Jenga Turm statt Würfelproben

Der Vampir will dich beißen? Stein ziehen! Ein uraltes kosmisches Symbol treibt dich in den Wahnsinn? Stein ziehen! Der Nachbarshund entpuppt sich als menschenfressendes Alien? Du hast es erraten, du musst einen Stein ziehen. Alle weiteren Handlungen schaffst du. Einfach so, oder zumindest solange es realistisch genug klingt, dass dein PC dies auch schaffen kann. Eine Professorin der Chemie wird keinen Stein ziehen müssen, um eine Bombe aus handelsüblichen Chemikalien zu basteln. Ein Fotograf ist vielleicht aufmerksamer als die anderen in der Gruppe und muss beim Schleichen durch den Wald keinen Stein ziehen. Doch es kann vorkommen, dass sogar ein Rugbyspieler einen Stein ziehen muss, wenn er den Serienmörder mit der Hockey-Maske tackeln will.

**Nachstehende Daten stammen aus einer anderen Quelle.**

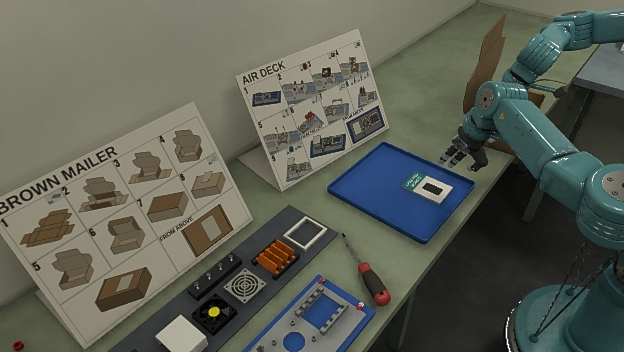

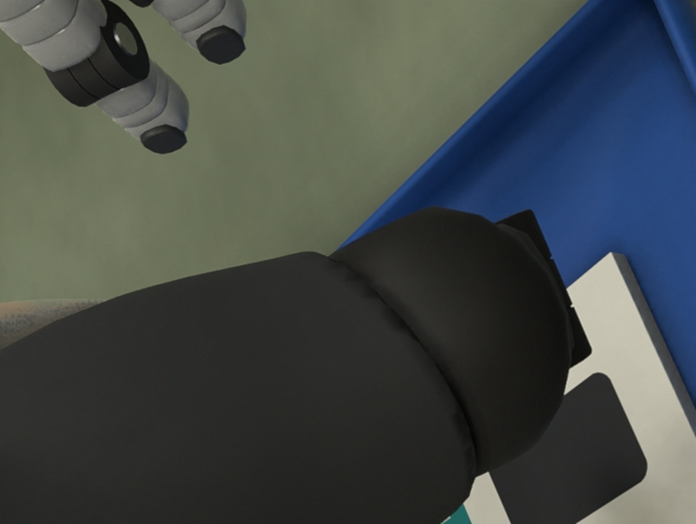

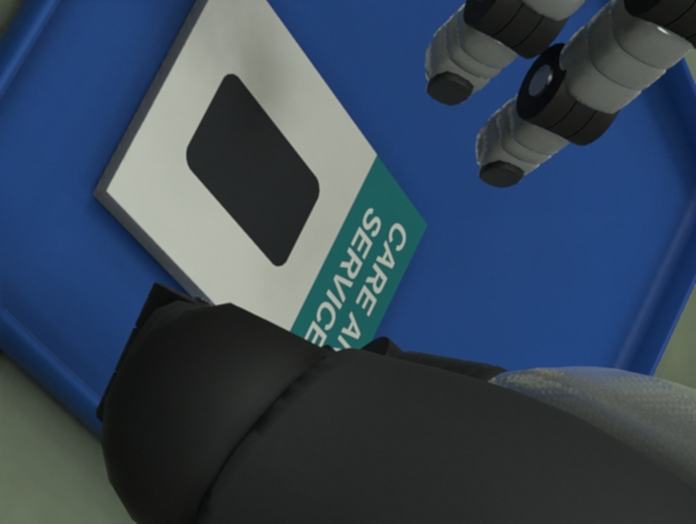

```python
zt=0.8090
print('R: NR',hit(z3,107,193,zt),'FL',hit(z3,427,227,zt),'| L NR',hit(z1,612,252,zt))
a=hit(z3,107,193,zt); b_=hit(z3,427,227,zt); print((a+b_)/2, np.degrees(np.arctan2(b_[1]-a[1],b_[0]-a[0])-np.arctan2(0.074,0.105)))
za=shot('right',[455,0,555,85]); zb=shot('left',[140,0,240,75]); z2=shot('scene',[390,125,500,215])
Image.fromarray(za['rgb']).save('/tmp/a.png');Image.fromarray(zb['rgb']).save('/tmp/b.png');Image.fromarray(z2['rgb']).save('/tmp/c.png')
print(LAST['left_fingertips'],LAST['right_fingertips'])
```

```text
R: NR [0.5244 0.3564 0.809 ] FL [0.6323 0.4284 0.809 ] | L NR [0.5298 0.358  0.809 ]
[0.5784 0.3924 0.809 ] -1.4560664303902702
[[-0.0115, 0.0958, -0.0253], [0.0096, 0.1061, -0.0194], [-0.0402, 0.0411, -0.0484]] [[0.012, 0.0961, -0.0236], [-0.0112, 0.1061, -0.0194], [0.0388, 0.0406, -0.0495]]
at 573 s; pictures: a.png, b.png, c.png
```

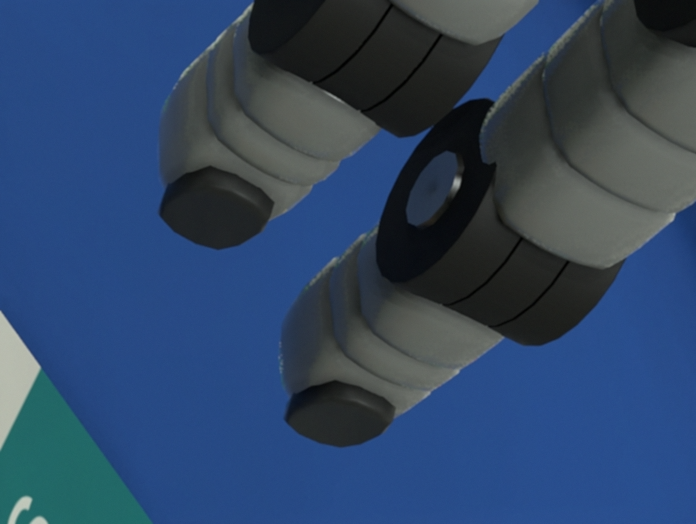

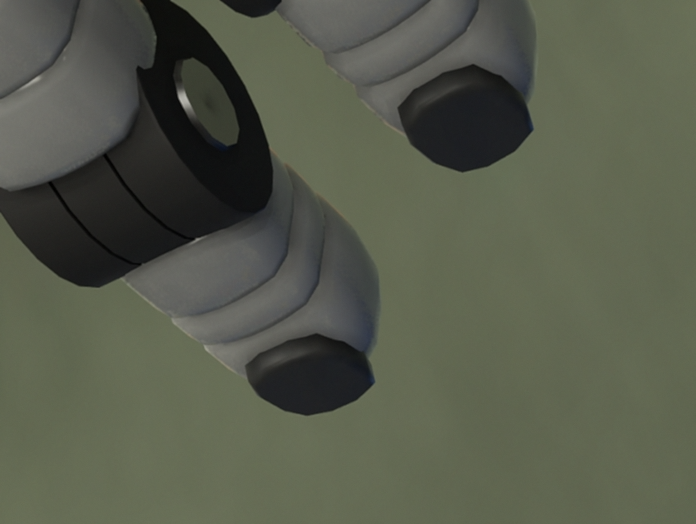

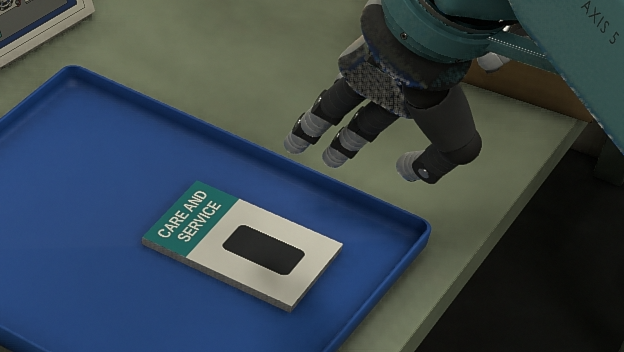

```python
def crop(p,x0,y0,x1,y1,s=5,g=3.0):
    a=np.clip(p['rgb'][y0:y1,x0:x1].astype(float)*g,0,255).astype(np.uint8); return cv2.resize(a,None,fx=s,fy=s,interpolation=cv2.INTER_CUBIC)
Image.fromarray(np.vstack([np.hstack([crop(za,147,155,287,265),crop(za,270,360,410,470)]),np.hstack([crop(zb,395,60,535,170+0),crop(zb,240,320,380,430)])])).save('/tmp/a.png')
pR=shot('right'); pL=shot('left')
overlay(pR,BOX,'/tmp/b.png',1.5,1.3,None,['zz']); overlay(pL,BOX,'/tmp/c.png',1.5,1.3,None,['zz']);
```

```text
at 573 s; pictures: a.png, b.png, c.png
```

Irgendwann, früher oder später, kippt der Turm. Dread ist somit kein Spielsystem, welches sich über jahrelange Kampagnen erstrecken kann. Dafür bietet dieses Spielsystem aber ein so simples wie effektives Regelwerk, wenn du nur einen oder wenige Abende spielen möchtest. Jedes Mal zum Ende der Sitzung haltet ihr gespannt den Atem an, wenn im großen Finale der letzte Stein gezogen werden muss, welcher über (fiktives) Leben oder Sterben entscheidet. 

Fragebogen statt Charakterbogen

Als nächsten Punkt möchte ich etwas erwähnen, das ich persönlich zum ersten Mal in Dread gesehen habe. Etwas, das ich inzwischen für alle meine privaten Runden übernehme. Und zwar meine ich den Fragebogen. Da es in Dread keine Zahlen und auch keine Skills gibt, besteht dein Charakterbogen aus Fragen und Antworten. Die Spielleitung gibt dir zu Beginn einen Fragebogen mit Fragen wie: „Wen in deiner Familie hast du am liebsten?”, oder: „Wenn du alleine Zuhause bist, was geht dir durch den Kopf?” So baust du dir schnell einen Charakter zusammen, der auch ohne Attributswerte mehrdimensional sein kann. Es gibt dabei keine vorgefertigten Fragen, sondern du kannst dir als Spielleitung zu der Story passende Fragen ausdenken. Horror ist, ähnlich wie Humor, sehr subjektiv. Daher finde ich den Ansatz von Dread fragen zu stellen sehr effektiv. Durch die Antworten können in Dread sehr persönliche Situationen entstehen. Die Charaktere müssen sich dann vielleicht mit ihren geheimen Schwächen oder großen Ängsten auseinandersetzen und das ist manchmal gruseliger als das Monster selbst.

Horror und Safety Tools

Zuletzt möchte ich hier kurz eine Empfehlung aussprechen. Spiele wie Dread sind auf verschiedenen Ebenen intensiv. Daher halte ich es für wichtig, mit meinen Spielenden vor, während und nach dem Spiel zu klären, ob das, was im Spiel passiert, in Ordnung ist. Wie oben bereits erwähnt, ist Horror sehr subjektiv, jeder Mensch zieht hier andere Grenzen für sich, und jede Grenze sollte respektiert werden. Es gibt verschiedene Werkzeuge, auch Safety-Tools genannt, die ich standardmäßig nutze. Die X-Karte sowie “Lines and Veils” nutze ich in all meinen Runden. Diese und weitere Safety-Tools helfen mir und der Gruppe dabei, aufeinander zu achten. Das Thema Safety-Tools soll hier jedoch nur kurz erwähnt bleiben. Die Tools sind wichtig genug, um eigene Artikel in aller Tiefe zu erhalten.

Wenn du also Lust auf einen Abend voller Spannung und gemeinsames Gruseln bei jedem Zug hast, dann ist Dread ein sehr einfaches, aber elegantes TTRPG.

Dread ist in der offiziellen deutschen Version über System Matters erhältlich.